Kepala SMP Negeri 7 Ambon Anthon Anakotta,S.Pd, menyampaikan TKA diikuti 206 siswa dan berlangsung sukses. Meski pengawasan berbasis komputer terasa ketat dan sempat membingungkan sebagian siswa, sosialisasi dan kelas pemantapan yang dilakukan intensif memberi hasil memuaskan. Capaian nilai Bahasa Indonesia banyak mencapai angka 90-an. Sementara kendala masih terlihat pada aspek numerasi, dengan 10–15 persen siswa mengalami kesulitan.
Sekolah juga bersiap membagikan rapor siswa kelas VII dan VIII pada 20 Juni mendatang. Sistem penilaian kini sepenuhnya berbasis online sehingga nilai rapor tidak dapat diubah secara manual.

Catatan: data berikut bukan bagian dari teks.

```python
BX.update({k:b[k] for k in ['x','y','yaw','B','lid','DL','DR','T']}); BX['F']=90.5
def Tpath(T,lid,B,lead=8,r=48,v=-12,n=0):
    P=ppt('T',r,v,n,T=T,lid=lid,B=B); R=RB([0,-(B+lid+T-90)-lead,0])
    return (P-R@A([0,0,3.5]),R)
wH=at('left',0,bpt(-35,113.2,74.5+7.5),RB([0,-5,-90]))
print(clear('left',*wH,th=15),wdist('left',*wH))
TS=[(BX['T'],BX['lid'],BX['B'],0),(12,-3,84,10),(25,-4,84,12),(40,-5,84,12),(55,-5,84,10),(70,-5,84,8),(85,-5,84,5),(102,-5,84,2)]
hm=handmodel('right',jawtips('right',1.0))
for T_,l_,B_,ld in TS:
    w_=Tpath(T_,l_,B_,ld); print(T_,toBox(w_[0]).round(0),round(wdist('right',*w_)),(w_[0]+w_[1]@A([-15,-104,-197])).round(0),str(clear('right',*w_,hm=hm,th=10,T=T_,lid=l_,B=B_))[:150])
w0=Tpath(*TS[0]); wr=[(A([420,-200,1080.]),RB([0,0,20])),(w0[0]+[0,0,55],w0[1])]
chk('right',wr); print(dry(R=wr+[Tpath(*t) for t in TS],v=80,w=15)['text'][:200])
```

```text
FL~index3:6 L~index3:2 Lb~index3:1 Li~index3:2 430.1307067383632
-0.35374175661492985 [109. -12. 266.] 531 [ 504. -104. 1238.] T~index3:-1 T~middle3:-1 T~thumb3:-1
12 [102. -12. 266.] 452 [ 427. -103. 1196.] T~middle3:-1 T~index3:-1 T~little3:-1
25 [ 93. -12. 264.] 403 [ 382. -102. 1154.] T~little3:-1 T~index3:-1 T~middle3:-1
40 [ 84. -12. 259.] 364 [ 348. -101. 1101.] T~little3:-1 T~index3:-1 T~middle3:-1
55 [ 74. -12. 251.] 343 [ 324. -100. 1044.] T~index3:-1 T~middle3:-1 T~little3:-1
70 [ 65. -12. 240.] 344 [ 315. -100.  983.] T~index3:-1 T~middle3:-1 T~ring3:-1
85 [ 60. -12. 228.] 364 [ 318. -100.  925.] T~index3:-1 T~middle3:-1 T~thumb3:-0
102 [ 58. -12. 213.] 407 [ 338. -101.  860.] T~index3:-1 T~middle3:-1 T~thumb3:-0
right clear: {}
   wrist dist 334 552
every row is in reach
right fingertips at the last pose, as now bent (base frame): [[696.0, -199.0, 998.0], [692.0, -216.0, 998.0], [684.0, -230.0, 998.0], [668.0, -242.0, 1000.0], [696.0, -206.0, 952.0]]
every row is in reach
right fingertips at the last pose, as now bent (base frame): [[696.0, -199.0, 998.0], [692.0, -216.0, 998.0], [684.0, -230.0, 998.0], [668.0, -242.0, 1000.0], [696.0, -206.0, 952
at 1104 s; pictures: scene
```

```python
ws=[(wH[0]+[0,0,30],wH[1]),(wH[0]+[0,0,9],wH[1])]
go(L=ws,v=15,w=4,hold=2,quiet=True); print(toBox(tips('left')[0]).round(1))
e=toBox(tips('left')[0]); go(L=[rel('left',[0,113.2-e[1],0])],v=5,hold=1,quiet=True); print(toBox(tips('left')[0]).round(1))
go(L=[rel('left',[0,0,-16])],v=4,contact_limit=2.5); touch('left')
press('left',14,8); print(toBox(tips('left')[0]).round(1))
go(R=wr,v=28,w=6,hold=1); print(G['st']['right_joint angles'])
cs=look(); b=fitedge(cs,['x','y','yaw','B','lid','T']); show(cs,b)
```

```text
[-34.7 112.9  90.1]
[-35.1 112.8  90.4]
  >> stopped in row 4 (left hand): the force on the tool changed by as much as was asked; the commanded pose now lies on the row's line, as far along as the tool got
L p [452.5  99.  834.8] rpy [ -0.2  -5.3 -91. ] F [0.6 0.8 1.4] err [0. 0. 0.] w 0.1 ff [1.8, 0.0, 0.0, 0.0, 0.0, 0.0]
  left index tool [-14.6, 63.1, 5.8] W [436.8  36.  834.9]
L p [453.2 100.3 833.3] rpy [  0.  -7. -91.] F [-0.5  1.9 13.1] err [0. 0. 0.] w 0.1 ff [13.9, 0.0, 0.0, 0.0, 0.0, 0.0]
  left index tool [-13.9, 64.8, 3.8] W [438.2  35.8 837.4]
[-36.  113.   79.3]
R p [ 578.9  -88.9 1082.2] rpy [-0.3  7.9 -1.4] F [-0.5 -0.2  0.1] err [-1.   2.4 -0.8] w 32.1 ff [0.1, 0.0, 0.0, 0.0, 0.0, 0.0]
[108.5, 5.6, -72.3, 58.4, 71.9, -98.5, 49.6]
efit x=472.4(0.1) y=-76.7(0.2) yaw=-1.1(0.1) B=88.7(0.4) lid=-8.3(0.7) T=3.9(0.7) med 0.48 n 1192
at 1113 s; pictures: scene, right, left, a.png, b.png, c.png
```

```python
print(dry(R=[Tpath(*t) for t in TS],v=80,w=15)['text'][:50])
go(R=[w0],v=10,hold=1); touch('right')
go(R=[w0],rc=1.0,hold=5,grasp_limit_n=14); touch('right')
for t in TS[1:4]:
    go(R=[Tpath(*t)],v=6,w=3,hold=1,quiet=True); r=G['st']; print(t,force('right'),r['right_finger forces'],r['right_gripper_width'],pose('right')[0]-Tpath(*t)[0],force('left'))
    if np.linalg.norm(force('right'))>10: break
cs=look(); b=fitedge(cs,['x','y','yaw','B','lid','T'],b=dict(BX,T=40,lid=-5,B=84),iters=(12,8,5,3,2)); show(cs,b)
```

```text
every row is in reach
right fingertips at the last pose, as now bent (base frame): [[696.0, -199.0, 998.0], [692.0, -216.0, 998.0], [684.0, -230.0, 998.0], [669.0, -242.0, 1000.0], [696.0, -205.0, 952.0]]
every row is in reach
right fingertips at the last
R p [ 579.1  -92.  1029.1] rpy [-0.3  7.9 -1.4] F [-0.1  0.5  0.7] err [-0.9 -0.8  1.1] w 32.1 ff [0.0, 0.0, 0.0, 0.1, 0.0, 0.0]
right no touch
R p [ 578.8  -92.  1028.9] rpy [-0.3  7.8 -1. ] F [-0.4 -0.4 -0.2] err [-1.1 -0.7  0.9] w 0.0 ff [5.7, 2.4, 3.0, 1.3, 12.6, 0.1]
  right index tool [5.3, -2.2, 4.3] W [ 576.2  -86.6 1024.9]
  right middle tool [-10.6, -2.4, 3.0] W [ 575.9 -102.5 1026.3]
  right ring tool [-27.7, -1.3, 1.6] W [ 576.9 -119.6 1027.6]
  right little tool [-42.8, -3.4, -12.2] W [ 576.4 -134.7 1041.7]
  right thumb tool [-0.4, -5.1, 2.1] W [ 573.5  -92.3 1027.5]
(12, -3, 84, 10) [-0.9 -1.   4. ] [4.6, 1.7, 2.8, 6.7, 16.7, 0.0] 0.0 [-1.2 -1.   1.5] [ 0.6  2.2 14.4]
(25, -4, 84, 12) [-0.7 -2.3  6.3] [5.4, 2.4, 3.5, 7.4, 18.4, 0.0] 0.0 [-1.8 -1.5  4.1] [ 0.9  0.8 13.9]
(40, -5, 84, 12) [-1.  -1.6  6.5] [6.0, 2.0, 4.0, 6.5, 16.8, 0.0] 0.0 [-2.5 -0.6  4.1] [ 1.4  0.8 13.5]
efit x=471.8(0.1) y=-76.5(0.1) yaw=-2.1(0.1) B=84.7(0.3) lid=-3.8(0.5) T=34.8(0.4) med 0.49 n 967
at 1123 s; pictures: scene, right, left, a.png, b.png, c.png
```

Proses penerimaan murid baru terus berjalan. Saat ini SMP Negeri 7 Ambon telah menerima sekitar 150 siswa baru melalui jalur online dan 30 siswa melalui jalur manual, termasuk penanganan khusus bagi calon siswa dari luar rayon akibat perpindahan domisili orang tua. Jumlah tersebut masih berpotensi bertambah, seiring harapan dibukanya pendaftaran tahap kedua untuk mengisi kuota sembilan kelas yang tersedia.
Minat masyarakat yang tinggi menjadikan SMP Negeri 7 Ambon kian diminati. Ragam program ekstrakurikuler dan torehan prestasi sekolah menjadi daya tarik tersendiri bagi orang tua.
Untuk mendukung kesejahteraan siswa, sekolah menyediakan dispenser dan galon air minum di setiap kelas. Fasilitas itu berpadu dengan Program MBG dari pemerintah pusat yang membawa dampak signifikan terhadap kehadiran dan keaktifan siswa.
“Hasil pemetaan kami menunjukkan sekitar 70 persen dari 700 siswa berasal dari keluarga yang tidak memiliki pekerjaan tetap. Selama ini kendala mereka datang ke sekolah adalah tidak ada ongkos transportasi dan datang dengan perut kosong,” ungkap Anthon.
Ia menambahkan, MBG sangat membantu siswa di kawasan timur Indonesia, khususnya Maluku. Masalah siswa mengantuk saat pelajaran karena tidak sempat sarapan kini mulai teratasi. Menu dari dapur MBG di kawasan Poka Ambon dinilai bersih, bergizi, dan bervariasi, mulai dari ayam, tempe, sayur, hingga susu yang dikemas higienis.
“Lebih dari sekadar memenuhi kebutuhan gizi, MBG menghadirkan kebahagiaan dan rasa syukur. Anak-anak jadi lebih semangat belajar dan kehadiran mereka semakin baik. Ini bukti bahwa pemenuhan kebutuhan dasar sangat berpengaruh pada kualitas pembelajaran,” tutup Anthon Anakotta.